Time will march forward, but life will not return to what it once was.
Because even before this war, life was never truly normal. Normal was a privilege stolen from us long ago. Normal was meeting friends, living safely in your home, praying in your mosque, watering your garden, and playing with your children. But now, there are no friends. No homes. No mosques. No gardens. No children.
Gaza will not return to life.
Instead, it will fight to survive amidst its ruins. And as time stretches on, the world will inevitably move on, reducing Gaza’s suffering to statistics, dates and numbers: “The aggression lasted from this day to that day.” The humanity will be stripped from the narrative, and our pain will be forgotten.
But for those in Gaza, the war will not end when the bombs stop falling.
The war will live on in their bodies and souls—in the limbs they’ve lost, in the haunting memories of screams and explosions, in the quiet moments that carry an unbearable weight.
For us in the diaspora, the war lingers in the guilt we carry—the guilt of a survivor, the guilt of distance, of watching helplessly as our loved ones suffer, unable to shield them or even hold them close.
The pain of being in communities that constantly dehumanised us.
And for the freed Palestinians hostages, the few among the 11,000 Palestinian hostages held in Israeli prisons, how will they endure the knowledge that their freedom came at the cost of an ancient Palestinian city erased and countless lives sacrificed? Their liberation, like all else, is bound to the weight of grief and the fragments of what once was.
This war has stolen more than homes and lives; it has stolen time.
It has robbed us of futures. It robbed from us our humanity and equality. And no ceasefire or deal can ever restore what has been lost. And to add, this ceasefire is frankly 75 years too late, 470 days too late and 50,000 souls too late.
Yet tonight, as we gather with the beautiful people who shared with us the pain for 470 days, let us hold one another close.

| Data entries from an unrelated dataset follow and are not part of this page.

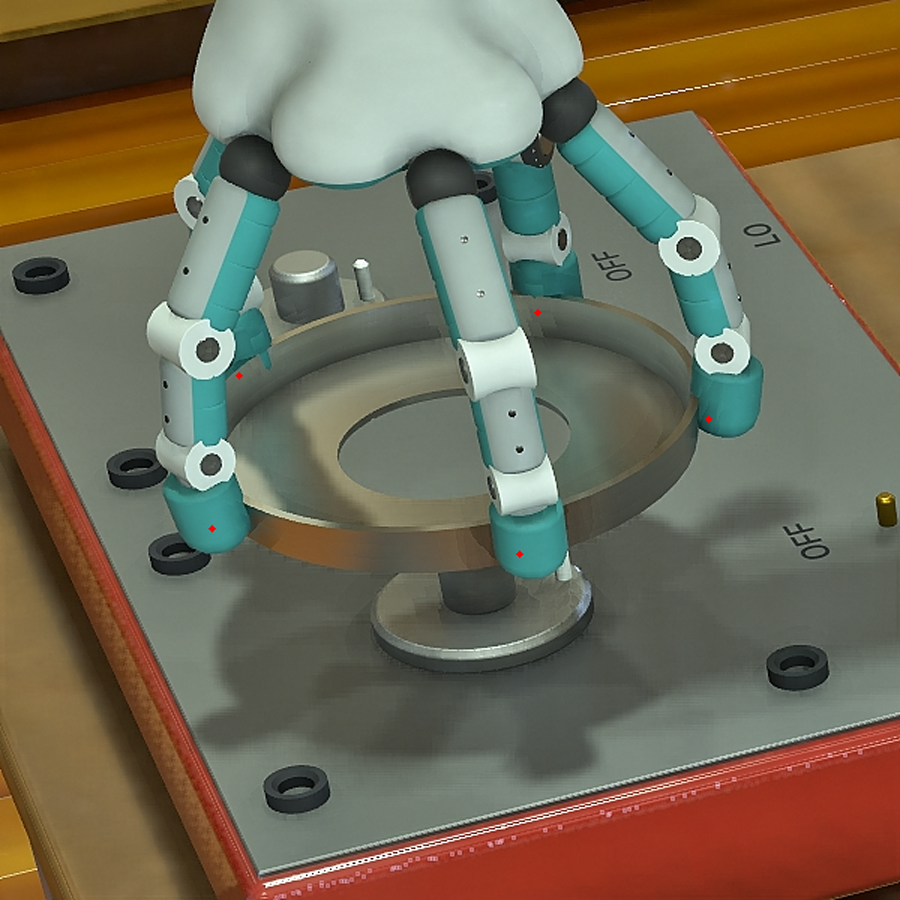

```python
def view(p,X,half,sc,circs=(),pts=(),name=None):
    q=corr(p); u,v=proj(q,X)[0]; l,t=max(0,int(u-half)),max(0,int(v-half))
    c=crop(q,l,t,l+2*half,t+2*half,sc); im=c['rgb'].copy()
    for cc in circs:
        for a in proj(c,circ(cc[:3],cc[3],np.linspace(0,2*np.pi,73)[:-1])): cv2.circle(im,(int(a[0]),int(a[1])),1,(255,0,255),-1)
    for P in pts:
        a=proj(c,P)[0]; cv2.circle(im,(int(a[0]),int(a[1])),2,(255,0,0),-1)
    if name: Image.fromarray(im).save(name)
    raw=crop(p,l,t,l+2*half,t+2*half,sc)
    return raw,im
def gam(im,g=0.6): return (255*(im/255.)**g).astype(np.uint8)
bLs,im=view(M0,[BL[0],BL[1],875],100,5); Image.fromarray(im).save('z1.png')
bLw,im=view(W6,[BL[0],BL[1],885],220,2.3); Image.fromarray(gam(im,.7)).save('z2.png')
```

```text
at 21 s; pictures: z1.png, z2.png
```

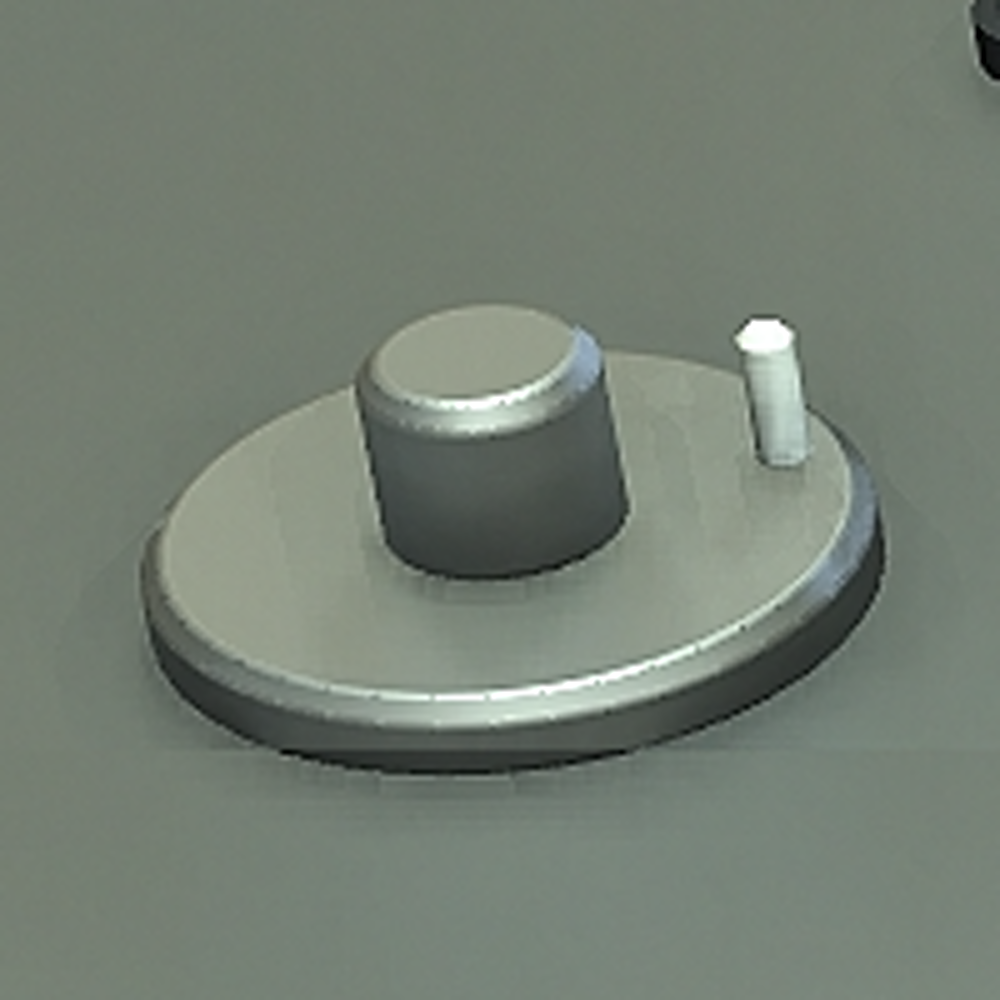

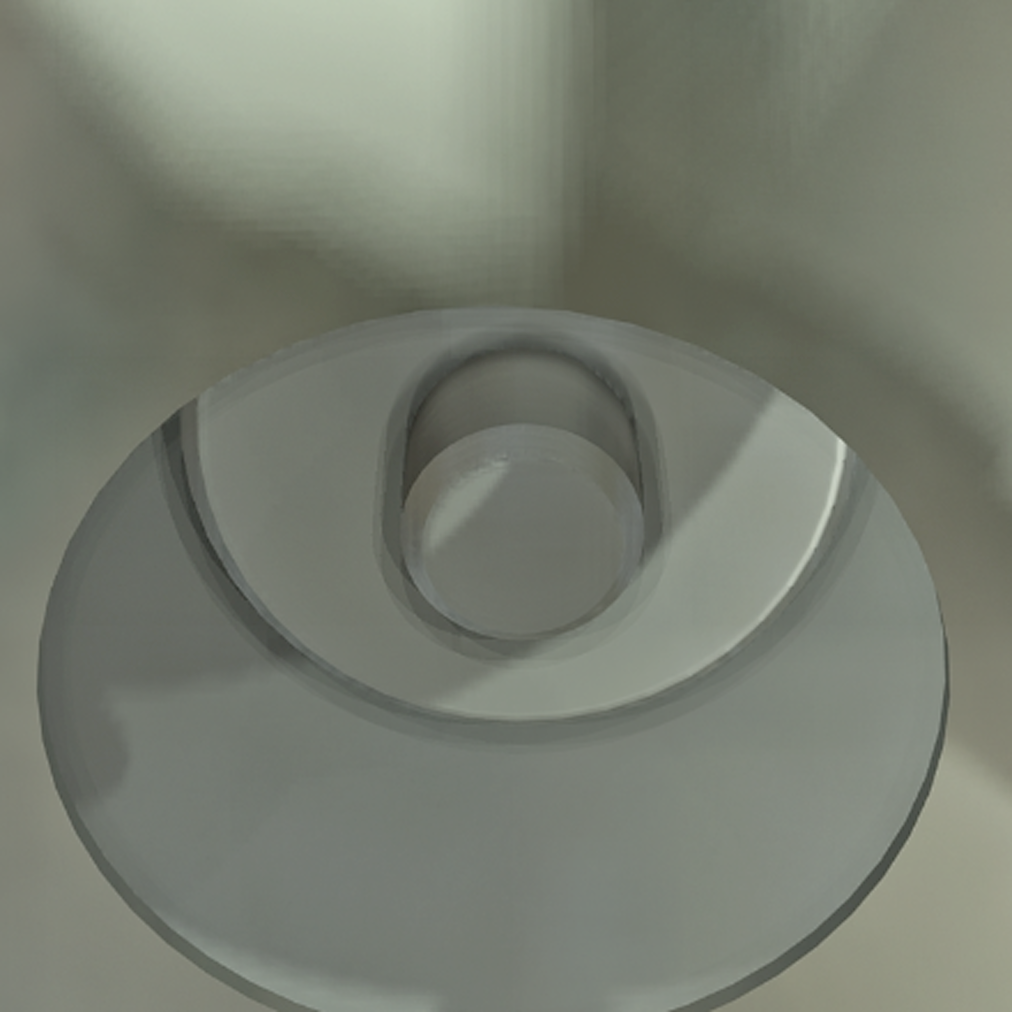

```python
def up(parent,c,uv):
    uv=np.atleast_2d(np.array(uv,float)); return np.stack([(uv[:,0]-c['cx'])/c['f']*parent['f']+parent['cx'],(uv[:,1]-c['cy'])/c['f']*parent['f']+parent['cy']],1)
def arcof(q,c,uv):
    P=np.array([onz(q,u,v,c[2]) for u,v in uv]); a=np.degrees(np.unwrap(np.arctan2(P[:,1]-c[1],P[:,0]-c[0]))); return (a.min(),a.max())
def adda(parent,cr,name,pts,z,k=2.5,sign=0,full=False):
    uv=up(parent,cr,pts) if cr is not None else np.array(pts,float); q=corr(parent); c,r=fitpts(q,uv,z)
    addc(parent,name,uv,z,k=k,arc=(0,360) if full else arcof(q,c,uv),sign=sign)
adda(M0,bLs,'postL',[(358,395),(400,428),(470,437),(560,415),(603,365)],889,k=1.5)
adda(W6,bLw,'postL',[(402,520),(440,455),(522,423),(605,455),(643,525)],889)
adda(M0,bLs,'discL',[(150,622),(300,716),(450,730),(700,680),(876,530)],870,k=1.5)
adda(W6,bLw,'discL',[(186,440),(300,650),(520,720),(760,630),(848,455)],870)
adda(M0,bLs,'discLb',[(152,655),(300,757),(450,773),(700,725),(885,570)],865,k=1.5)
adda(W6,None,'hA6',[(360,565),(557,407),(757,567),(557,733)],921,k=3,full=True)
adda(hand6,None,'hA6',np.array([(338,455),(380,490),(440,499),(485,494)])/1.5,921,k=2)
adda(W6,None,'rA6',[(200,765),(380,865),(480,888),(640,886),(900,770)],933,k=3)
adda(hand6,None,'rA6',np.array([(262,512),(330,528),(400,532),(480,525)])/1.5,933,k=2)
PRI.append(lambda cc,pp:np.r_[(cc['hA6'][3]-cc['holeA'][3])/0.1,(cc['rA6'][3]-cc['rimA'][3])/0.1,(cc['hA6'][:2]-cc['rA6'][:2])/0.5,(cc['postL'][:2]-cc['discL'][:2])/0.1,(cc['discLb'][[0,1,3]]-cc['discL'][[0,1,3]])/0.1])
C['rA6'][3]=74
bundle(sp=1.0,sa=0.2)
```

Let us honour the resilience of my people.
Let us remember that for 470 days under the worst war machine, not a single white flag was raised from Gaza, that my people was unbreakable and resisted till the end, despite the horrors.
Let us remember the humanity that persists amid the rubble.
We will carry their stories, their pain, and their strength in our hearts. And we will not let the world forget. Despite the darkness, Palestinians, as history has shown time and time again, will continue their fight for freedom.
I leave you with the words of the great Palestinian poet, Fadwa Tuqan:
كفاني ان اموت على أرضها
وأُدفن فيها
وتحت ثراها أذوب وأفنى
وأُبعثُ عشبا على أرضها
وأُبعثُ زهرة
تعيثُ بها كفُّ طفل نمته بلادي
كفاني أظلُّ بحضن بلادي
ترابا
وعشبا
وزهرة
“Enough for me to die on her earth,
be buried in her,
dissolve and vanish into her soil,
then sprout forth as a flower
played with by a child from my country
It is enough for me to remain in the embrace of my homeland
As dust
As grass
As a flower.”
Lama Qasem
Lama Qasem is a Palestinian from Jenin. Lama is an executive member of the Australian Palestinian Advocacy Network and an organiser for the Palestinian Action Group Canberra.